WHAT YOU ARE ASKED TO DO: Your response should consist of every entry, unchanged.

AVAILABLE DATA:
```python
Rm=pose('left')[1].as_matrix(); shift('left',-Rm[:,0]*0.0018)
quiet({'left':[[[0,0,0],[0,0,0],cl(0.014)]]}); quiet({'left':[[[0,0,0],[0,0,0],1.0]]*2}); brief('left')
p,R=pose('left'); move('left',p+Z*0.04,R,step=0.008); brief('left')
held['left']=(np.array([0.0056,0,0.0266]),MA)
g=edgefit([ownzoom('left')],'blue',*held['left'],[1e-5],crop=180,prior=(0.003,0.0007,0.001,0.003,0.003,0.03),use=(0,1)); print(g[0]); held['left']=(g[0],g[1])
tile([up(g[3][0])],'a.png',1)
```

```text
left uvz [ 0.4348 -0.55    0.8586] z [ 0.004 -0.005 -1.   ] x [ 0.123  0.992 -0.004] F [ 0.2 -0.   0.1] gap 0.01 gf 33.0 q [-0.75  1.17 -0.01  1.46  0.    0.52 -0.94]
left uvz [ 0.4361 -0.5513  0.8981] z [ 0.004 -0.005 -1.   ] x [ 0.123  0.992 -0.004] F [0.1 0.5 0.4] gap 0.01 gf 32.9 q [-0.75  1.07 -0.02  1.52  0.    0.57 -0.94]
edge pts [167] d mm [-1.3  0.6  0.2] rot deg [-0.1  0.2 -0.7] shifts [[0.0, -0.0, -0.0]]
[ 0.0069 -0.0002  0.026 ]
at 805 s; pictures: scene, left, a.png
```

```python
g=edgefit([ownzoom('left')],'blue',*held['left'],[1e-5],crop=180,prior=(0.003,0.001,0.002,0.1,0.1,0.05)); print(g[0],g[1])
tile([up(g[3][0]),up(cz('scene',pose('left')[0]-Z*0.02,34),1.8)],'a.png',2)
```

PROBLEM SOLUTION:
```python
Rm=pose('left')[1].as_matrix(); shift('left',-Rm[:,0]*0.0018)
quiet({'left':[[[0,0,0],[0,0,0],cl(0.014)]]}); quiet({'left':[[[0,0,0],[0,0,0],1.0]]*2}); brief('left')
p,R=pose('left'); move('left',p+Z*0.04,R,step=0.008); brief('left')
held['left']=(np.array([0.0056,0,0.0266]),MA)
g=edgefit([ownzoom('left')],'blue',*held['left'],[1e-5],crop=180,prior=(0.003,0.0007,0.001,0.003,0.003,0.03),use=(0,1)); print(g[0]); held['left']=(g[0],g[1])
tile([up(g[3][0])],'a.png',1)
```

```text
left uvz [ 0.4348 -0.55    0.8586] z [ 0.004 -0.005 -1.   ] x [ 0.123  0.992 -0.004] F [ 0.2 -0.   0.1] gap 0.01 gf 33.0 q [-0.75  1.17 -0.01  1.46  0.    0.52 -0.94]
left uvz [ 0.4361 -0.5513  0.8981] z [ 0.004 -0.005 -1.   ] x [ 0.123  0.992 -0.004] F [0.1 0.5 0.4] gap 0.01 gf 32.9 q [-0.75  1.07 -0.02  1.52  0.    0.57 -0.94]
edge pts [167] d mm [-1.3  0.6  0.2] rot deg [-0.1  0.2 -0.7] shifts [[0.0, -0.0, -0.0]]
[ 0.0069 -0.0002  0.026 ]
at 805 s; pictures: scene, left, a.png
```

```python
g=edgefit([ownzoom('left')],'blue',*held['left'],[1e-5],crop=180,prior=(0.003,0.001,0.002,0.1,0.1,0.05)); print(g[0],g[1])
tile([up(g[3][0]),up(cz('scene',pose('left')[0]-Z*0.02,34),1.8)],'a.png',2)
```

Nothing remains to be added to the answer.